GET UP, STAND UP: Karmaloop.com owner Greg Selkoe is the rare Boston business owner to stand up to Mayor Menino. |
The most feared man in Boston isn’t a crazy-eyed killer or a brutal street thug — he’s an elected official. Evidence? When was the last time you heard a disgruntled Boston businessperson publicly criticize Mayor Tom Menino?Privately, of course, countless builders and restaurateurs will share horror stories about incurring the wrath of Hizzoner; on record, they’re less candid. Even bar owners who were possibly pressured into canceling mayoral candidate Michael Flaherty’s campaign events were reluctant to speak to the Phoenix.
This past August, when the Boston Globe dispatched three top investigative reporters to expose the influence that Menino wields over development, only one subject had the gall to speak openly about alleged favoritism that determines who gets to build what, and where. That renegade is Greg Selkoe, a 33-year-old city planner turned entrepreneur who is determined to smack the status quo — even if that means rattling the man who, according to many, metes out approval with vindictive memory.

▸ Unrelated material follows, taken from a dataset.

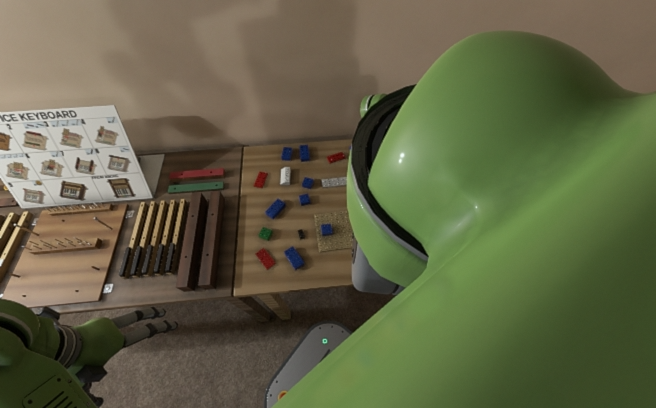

Selkoe was emboldened this past September to help form the Boston Night Life Coalition (BNLC) — a group of at least eight business interests that are outraged by, among other entertainment industry-related issues, the liquor-licensing process. A Jamaica Plain–born gadfly, Selkoe remains the lone high-profile dissenter who will vocally lambaste Menino — though the fact that powerful folks are rallying alongside him (and endorsing the mayor’s first serious opponent in 16 years in their literature, no less) is unprecedented in this municipal monarchy’s recent history.
Before founding karmaloop.com and transforming his boutique into the Web’s leading street-wear retail hub, Selkoe was a Boston Redevelopment Authority (BRA) planner, who in that capacity met with Menino to discuss housing policy every Monday. The Harvard-educated then–bureaucrat neophyte was stunned by City Hall’s top-down infrastructure. “At the BRA, I did recommendations to the board of appeals,” recalls Selkoe, “and we would always get calls requesting zoning relief for the mayor’s friends and neighbors. Those weekly meetings were both surreal and ridiculous — like everybody tip-toeing around a king. There was no common respect at that table. It was all about how we were going to please this guy.”

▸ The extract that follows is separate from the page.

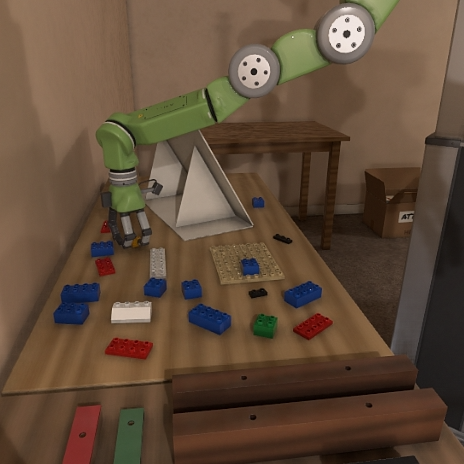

Along with BNLC promoters — including Jon Regan of Future Classic and Ace Gershfeld of 6one7 — Selkoe is pushing for changes that he’s certain won’t happen under a Menino administration; he says Menino approaches nightlife with the mentality that few good things happen after midnight. Among the group’s wishes: later closing times, extended T service, increased arts funding, and more late-night dining options.
“There can be a better nightlife in Boston and less issues with neighbors if there was a real dialogue,” says Selkoe, who stresses that Flaherty has made no promises to BNLC operatives. “Instead of just assuming that it’s a bunch of yahoos beating each other up, it’s important to work with the nightlife community. But for now it’s an adversarial position.”